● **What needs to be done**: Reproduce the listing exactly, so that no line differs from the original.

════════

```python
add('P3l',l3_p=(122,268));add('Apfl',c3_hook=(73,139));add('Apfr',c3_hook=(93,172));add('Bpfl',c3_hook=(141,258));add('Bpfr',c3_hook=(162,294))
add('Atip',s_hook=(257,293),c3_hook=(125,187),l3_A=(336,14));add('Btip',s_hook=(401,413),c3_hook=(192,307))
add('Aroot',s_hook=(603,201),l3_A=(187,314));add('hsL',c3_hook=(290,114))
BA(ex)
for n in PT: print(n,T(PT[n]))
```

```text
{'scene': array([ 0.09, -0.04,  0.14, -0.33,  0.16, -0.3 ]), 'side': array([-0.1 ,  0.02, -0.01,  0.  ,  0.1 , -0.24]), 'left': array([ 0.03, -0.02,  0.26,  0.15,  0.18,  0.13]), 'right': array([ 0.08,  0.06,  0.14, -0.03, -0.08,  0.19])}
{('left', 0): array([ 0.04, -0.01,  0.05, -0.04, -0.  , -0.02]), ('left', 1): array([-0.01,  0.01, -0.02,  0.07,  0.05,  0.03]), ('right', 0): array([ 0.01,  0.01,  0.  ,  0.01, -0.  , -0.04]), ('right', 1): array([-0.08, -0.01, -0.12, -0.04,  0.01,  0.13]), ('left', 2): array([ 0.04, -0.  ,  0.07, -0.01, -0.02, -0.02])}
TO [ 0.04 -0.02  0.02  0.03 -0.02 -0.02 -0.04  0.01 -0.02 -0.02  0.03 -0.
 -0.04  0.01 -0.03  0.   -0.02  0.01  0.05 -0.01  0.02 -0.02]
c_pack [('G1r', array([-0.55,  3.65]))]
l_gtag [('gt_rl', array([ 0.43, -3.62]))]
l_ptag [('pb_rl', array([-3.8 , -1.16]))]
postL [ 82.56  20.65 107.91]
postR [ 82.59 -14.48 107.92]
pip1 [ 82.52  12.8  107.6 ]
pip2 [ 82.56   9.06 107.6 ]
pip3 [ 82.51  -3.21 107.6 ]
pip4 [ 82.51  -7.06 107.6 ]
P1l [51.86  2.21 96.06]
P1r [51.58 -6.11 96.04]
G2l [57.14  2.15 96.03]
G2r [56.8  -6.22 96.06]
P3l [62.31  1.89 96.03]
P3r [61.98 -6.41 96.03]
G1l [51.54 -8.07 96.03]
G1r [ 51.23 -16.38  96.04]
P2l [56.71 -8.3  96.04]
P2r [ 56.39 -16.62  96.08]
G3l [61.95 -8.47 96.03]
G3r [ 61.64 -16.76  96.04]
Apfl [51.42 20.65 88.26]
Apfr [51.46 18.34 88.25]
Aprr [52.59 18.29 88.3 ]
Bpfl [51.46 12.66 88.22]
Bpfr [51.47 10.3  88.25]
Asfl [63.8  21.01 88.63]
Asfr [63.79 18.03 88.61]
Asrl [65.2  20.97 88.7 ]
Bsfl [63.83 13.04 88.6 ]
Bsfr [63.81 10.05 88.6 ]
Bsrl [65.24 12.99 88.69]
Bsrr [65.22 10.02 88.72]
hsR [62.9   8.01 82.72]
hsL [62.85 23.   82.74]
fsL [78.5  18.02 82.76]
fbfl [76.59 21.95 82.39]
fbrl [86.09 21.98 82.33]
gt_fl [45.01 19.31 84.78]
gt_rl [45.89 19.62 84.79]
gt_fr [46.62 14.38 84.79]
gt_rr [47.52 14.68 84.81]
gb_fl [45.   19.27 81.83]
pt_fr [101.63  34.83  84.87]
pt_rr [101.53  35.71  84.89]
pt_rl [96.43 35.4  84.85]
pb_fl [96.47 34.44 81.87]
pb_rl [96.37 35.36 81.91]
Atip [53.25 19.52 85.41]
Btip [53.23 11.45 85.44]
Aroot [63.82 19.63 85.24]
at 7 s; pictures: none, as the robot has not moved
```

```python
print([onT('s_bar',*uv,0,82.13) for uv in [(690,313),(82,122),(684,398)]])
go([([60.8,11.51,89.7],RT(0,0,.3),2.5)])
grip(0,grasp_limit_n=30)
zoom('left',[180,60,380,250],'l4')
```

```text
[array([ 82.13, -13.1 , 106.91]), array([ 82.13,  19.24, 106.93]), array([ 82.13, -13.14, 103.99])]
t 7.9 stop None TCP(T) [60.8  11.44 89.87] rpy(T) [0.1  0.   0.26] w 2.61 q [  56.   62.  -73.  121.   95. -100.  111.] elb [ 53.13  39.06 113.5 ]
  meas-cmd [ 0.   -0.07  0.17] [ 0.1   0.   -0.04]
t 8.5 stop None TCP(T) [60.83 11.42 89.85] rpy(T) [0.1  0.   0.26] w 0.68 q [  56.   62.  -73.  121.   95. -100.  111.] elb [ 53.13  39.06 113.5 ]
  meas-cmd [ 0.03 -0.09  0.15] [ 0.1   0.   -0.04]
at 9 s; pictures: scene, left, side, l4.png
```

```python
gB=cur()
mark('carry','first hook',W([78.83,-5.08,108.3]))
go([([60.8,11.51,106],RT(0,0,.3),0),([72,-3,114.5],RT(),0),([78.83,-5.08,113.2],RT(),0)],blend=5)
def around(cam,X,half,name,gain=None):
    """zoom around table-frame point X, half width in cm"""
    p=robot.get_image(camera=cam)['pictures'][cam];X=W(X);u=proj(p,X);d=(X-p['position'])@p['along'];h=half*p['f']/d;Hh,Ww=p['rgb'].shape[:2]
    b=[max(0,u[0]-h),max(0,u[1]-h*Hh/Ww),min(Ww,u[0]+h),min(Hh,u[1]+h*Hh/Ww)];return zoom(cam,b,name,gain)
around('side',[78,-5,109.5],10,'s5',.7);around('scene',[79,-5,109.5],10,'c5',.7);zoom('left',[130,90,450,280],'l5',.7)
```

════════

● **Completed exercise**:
```python
add('P3l',l3_p=(122,268));add('Apfl',c3_hook=(73,139));add('Apfr',c3_hook=(93,172));add('Bpfl',c3_hook=(141,258));add('Bpfr',c3_hook=(162,294))
add('Atip',s_hook=(257,293),c3_hook=(125,187),l3_A=(336,14));add('Btip',s_hook=(401,413),c3_hook=(192,307))
add('Aroot',s_hook=(603,201),l3_A=(187,314));add('hsL',c3_hook=(290,114))
BA(ex)
for n in PT: print(n,T(PT[n]))
```

```text
{'scene': array([ 0.09, -0.04,  0.14, -0.33,  0.16, -0.3 ]), 'side': array([-0.1 ,  0.02, -0.01,  0.  ,  0.1 , -0.24]), 'left': array([ 0.03, -0.02,  0.26,  0.15,  0.18,  0.13]), 'right': array([ 0.08,  0.06,  0.14, -0.03, -0.08,  0.19])}
{('left', 0): array([ 0.04, -0.01,  0.05, -0.04, -0.  , -0.02]), ('left', 1): array([-0.01,  0.01, -0.02,  0.07,  0.05,  0.03]), ('right', 0): array([ 0.01,  0.01,  0.  ,  0.01, -0.  , -0.04]), ('right', 1): array([-0.08, -0.01, -0.12, -0.04,  0.01,  0.13]), ('left', 2): array([ 0.04, -0.  ,  0.07, -0.01, -0.02, -0.02])}
TO [ 0.04 -0.02  0.02  0.03 -0.02 -0.02 -0.04  0.01 -0.02 -0.02  0.03 -0.
 -0.04  0.01 -0.03  0.   -0.02  0.01  0.05 -0.01  0.02 -0.02]
c_pack [('G1r', array([-0.55,  3.65]))]
l_gtag [('gt_rl', array([ 0.43, -3.62]))]
l_ptag [('pb_rl', array([-3.8 , -1.16]))]
postL [ 82.56  20.65 107.91]
postR [ 82.59 -14.48 107.92]
pip1 [ 82.52  12.8  107.6 ]
pip2 [ 82.56   9.06 107.6 ]
pip3 [ 82.51  -3.21 107.6 ]
pip4 [ 82.51  -7.06 107.6 ]
P1l [51.86  2.21 96.06]
P1r [51.58 -6.11 96.04]
G2l [57.14  2.15 96.03]
G2r [56.8  -6.22 96.06]
P3l [62.31  1.89 96.03]
P3r [61.98 -6.41 96.03]
G1l [51.54 -8.07 96.03]
G1r [ 51.23 -16.38  96.04]
P2l [56.71 -8.3  96.04]
P2r [ 56.39 -16.62  96.08]
G3l [61.95 -8.47 96.03]
G3r [ 61.64 -16.76  96.04]
Apfl [51.42 20.65 88.26]
Apfr [51.46 18.34 88.25]
Aprr [52.59 18.29 88.3 ]
Bpfl [51.46 12.66 88.22]
Bpfr [51.47 10.3  88.25]
Asfl [63.8  21.01 88.63]
Asfr [63.79 18.03 88.61]
Asrl [65.2  20.97 88.7 ]
Bsfl [63.83 13.04 88.6 ]
Bsfr [63.81 10.05 88.6 ]
Bsrl [65.24 12.99 88.69]
Bsrr [65.22 10.02 88.72]
hsR [62.9   8.01 82.72]
hsL [62.85 23.   82.74]
fsL [78.5  18.02 82.76]
fbfl [76.59 21.95 82.39]
fbrl [86.09 21.98 82.33]
gt_fl [45.01 19.31 84.78]
gt_rl [45.89 19.62 84.79]
gt_fr [46.62 14.38 84.79]
gt_rr [47.52 14.68 84.81]
gb_fl [45.   19.27 81.83]
pt_fr [101.63  34.83  84.87]
pt_rr [101.53  35.71  84.89]
pt_rl [96.43 35.4  84.85]
pb_fl [96.47 34.44 81.87]
pb_rl [96.37 35.36 81.91]
Atip [53.25 19.52 85.41]
Btip [53.23 11.45 85.44]
Aroot [63.82 19.63 85.24]
at 7 s; pictures: none, as the robot has not moved
```

```python
print([onT('s_bar',*uv,0,82.13) for uv in [(690,313),(82,122),(684,398)]])
go([([60.8,11.51,89.7],RT(0,0,.3),2.5)])
grip(0,grasp_limit_n=30)
zoom('left',[180,60,380,250],'l4')
```

```text
[array([ 82.13, -13.1 , 106.91]), array([ 82.13,  19.24, 106.93]), array([ 82.13, -13.14, 103.99])]
t 7.9 stop None TCP(T) [60.8  11.44 89.87] rpy(T) [0.1  0.   0.26] w 2.61 q [  56.   62.  -73.  121.   95. -100.  111.] elb [ 53.13  39.06 113.5 ]
  meas-cmd [ 0.   -0.07  0.17] [ 0.1   0.   -0.04]
t 8.5 stop None TCP(T) [60.83 11.42 89.85] rpy(T) [0.1  0.   0.26] w 0.68 q [  56.   62.  -73.  121.   95. -100.  111.] elb [ 53.13  39.06 113.5 ]
  meas-cmd [ 0.03 -0.09  0.15] [ 0.1   0.   -0.04]
at 9 s; pictures: scene, left, side, l4.png
```

```python
gB=cur()
mark('carry','first hook',W([78.83,-5.08,108.3]))
go([([60.8,11.51,106],RT(0,0,.3),0),([72,-3,114.5],RT(),0),([78.83,-5.08,113.2],RT(),0)],blend=5)
def around(cam,X,half,name,gain=None):
    """zoom around table-frame point X, half width in cm"""
    p=robot.get_image(camera=cam)['pictures'][cam];X=W(X);u=proj(p,X);d=(X-p['position'])@p['along'];h=half*p['f']/d;Hh,Ww=p['rgb'].shape[:2]
    b=[max(0,u[0]-h),max(0,u[1]-h*Hh/Ww),min(Ww,u[0]+h),min(Hh,u[1]+h*Hh/Ww)];return zoom(cam,b,name,gain)
around('side',[78,-5,109.5],10,'s5',.7);around('scene',[79,-5,109.5],10,'c5',.7);zoom('left',[130,90,450,280],'l5',.7)
```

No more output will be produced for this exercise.